No mesmo ponto ainda, é mais grave a afirmação do senhor Presidente da Câmara, quando questionado sobre o incumprimento da Lei das Autarquias, ao não incluir todas as áreas que a mesma exige e fazendo do seu relatório de Atividades da Câmara, uma agenda sócio-desportivo-cultural do Concelho, usando os posts do Facebook da mesma.

A Lei 75/2013, determina como Competências da Assembleia Municipal, entre outras:

Artº 25
c)Apreciar, em cada uma das sessões ordinárias, uma informação escrita do presidente da câmara municipal acerca da atividade desta e da situação financeira do município, a qual deve ser enviada ao presidente da assembleia municipal com a antecedência mínima de cinco dias sobre a data do início da sessão;

f) Apreciar a recusa da prestação de quaisquer informações ou recusa da entrega de documentos por parte da câmara municipal ou de qualquer dos seus membros que obstem à realização de ações de acompanhamento e fiscalização;

Por outro lado, a mesma Lei determina, como uma das Competências do Presidente da Câmara o seguinte:

Artº 35º
y) Enviar à assembleia municipal, para os efeitos previstos na alínea c) do n.º 2 do artigo 25.º, toda a documentação, designadamente relatórios, pareceres, memorandos e documentos de igual natureza, incluindo a respeitante às entidades abrangidas pelo regime jurídico da atividade empresarial local e das participações locais, quando existam, indispensável para a compreensão e análise crítica e objetiva da informação aí inscrita.

Disse na Assembleia Municipal de Caminha o senhor Presidente Rui Lages, quase textualmente: “escrevo o que quero, o que eu acho que devo escrever e ninguém me vai condicionar ou quartar a minha liberdade de escrita”.

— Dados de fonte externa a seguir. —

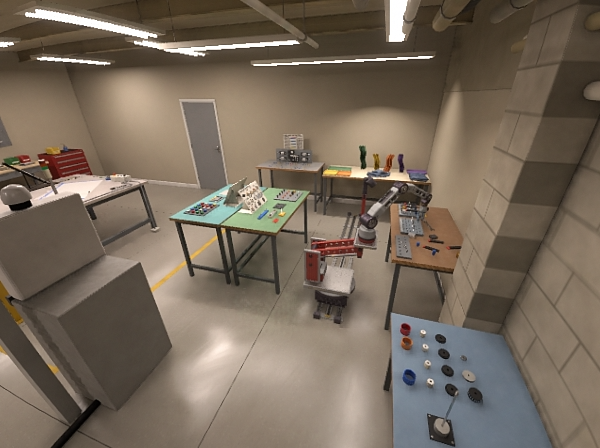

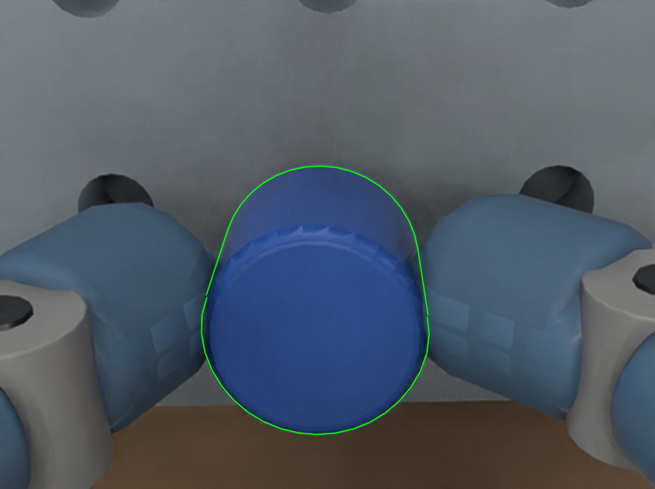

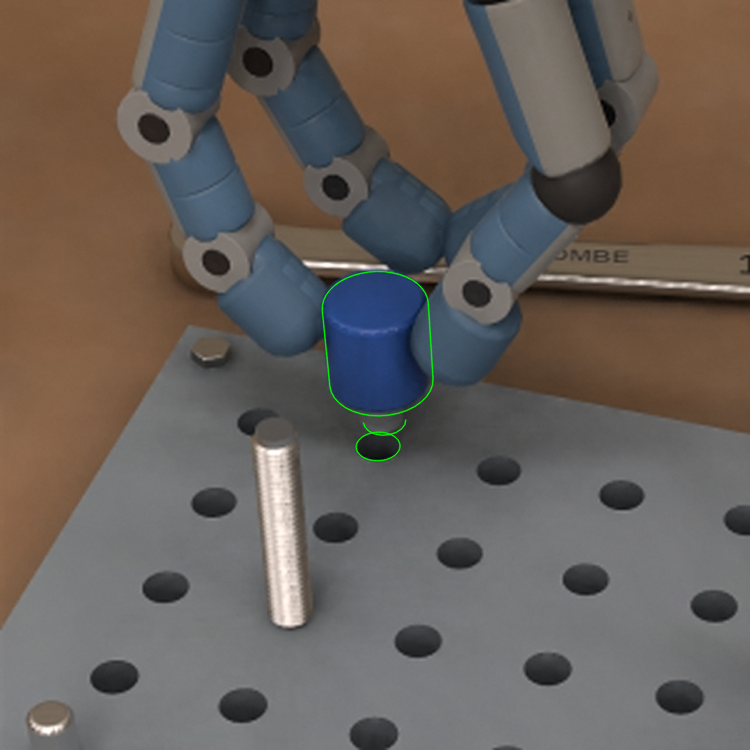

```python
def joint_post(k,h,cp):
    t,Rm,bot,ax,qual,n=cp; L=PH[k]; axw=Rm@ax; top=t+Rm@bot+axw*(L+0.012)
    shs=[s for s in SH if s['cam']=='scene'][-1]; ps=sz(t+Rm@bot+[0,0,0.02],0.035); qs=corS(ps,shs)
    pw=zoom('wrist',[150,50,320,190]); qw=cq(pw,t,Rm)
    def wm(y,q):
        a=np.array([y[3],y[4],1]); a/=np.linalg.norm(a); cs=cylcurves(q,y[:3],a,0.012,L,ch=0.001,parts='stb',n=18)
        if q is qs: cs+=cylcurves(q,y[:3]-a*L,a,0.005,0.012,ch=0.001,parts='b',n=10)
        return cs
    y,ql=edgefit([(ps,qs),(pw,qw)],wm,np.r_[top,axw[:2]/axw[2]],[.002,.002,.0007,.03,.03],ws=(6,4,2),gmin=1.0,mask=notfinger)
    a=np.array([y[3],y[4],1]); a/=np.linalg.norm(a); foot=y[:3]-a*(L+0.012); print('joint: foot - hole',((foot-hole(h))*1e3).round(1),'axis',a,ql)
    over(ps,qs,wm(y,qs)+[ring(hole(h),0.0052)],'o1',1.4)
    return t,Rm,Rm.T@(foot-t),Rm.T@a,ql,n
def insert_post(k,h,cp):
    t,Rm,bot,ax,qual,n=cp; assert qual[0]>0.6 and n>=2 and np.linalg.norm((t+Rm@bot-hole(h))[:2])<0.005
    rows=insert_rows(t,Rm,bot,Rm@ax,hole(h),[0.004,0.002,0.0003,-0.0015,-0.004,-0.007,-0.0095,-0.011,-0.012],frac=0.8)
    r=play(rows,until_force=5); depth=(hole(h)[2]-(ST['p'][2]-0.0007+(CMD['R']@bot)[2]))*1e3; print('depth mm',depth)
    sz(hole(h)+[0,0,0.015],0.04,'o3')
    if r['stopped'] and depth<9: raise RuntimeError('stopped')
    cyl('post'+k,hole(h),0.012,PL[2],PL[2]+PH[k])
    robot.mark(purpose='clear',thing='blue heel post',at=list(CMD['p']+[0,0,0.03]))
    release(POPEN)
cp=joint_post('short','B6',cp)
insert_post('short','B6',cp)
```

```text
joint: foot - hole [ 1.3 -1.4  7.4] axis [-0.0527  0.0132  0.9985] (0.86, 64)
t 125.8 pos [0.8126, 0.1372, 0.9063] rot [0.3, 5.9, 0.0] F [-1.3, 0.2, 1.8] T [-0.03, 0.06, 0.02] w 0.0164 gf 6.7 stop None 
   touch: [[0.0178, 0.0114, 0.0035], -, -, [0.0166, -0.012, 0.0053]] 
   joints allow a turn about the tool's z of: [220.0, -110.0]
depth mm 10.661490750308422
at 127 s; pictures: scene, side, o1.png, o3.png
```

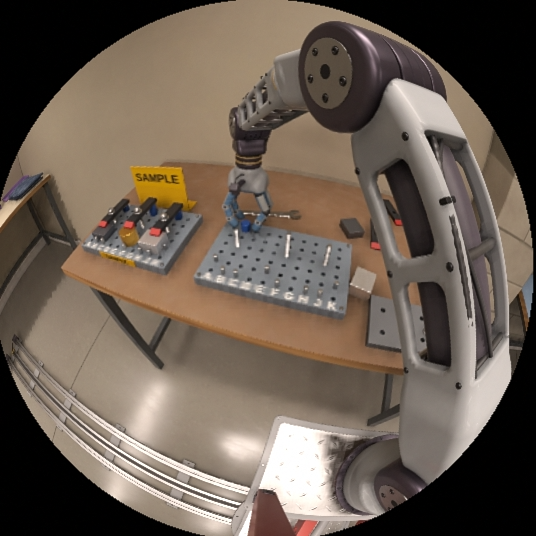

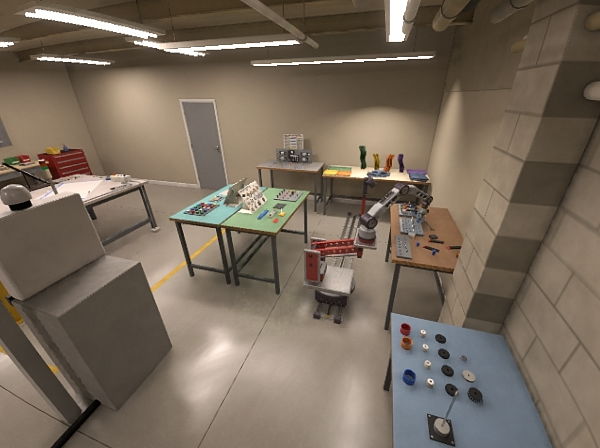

Perante esta afirmação, o senhor Presidente da Assembleia Municipal ficou quedo e mudo, quando era sua obrigação, recordar a Lei ao senhor Presidente da Câmara e recordar-lhe que tem de a cumprir, como qualquer outro Cidadão.

O Dr. Rui Lages -como este escribinhador- na sua vida privada até pode ser poeta; como Presidente da Câmara de Caminha tem de cumprir a Lei, o que neste caso não faz.

Nem faz ele, nem o faz o Presidente da AM, que parece só ser forte com os fracos.

É o que os 4.000 Caminhenses que votaram Miguel Alves quiseram. E o que os 5.000 que se abstiveram, permitiram.

Carlos Novais de Araújo
Leiria, 30 de Junho de 2023

*o texto reproduzido apenas expressa a Opinião do autor e não vincula a Direção nem a Linha Editorial do Jornal C O Caminhense, podendo estar até, nas antípodas das mesmas.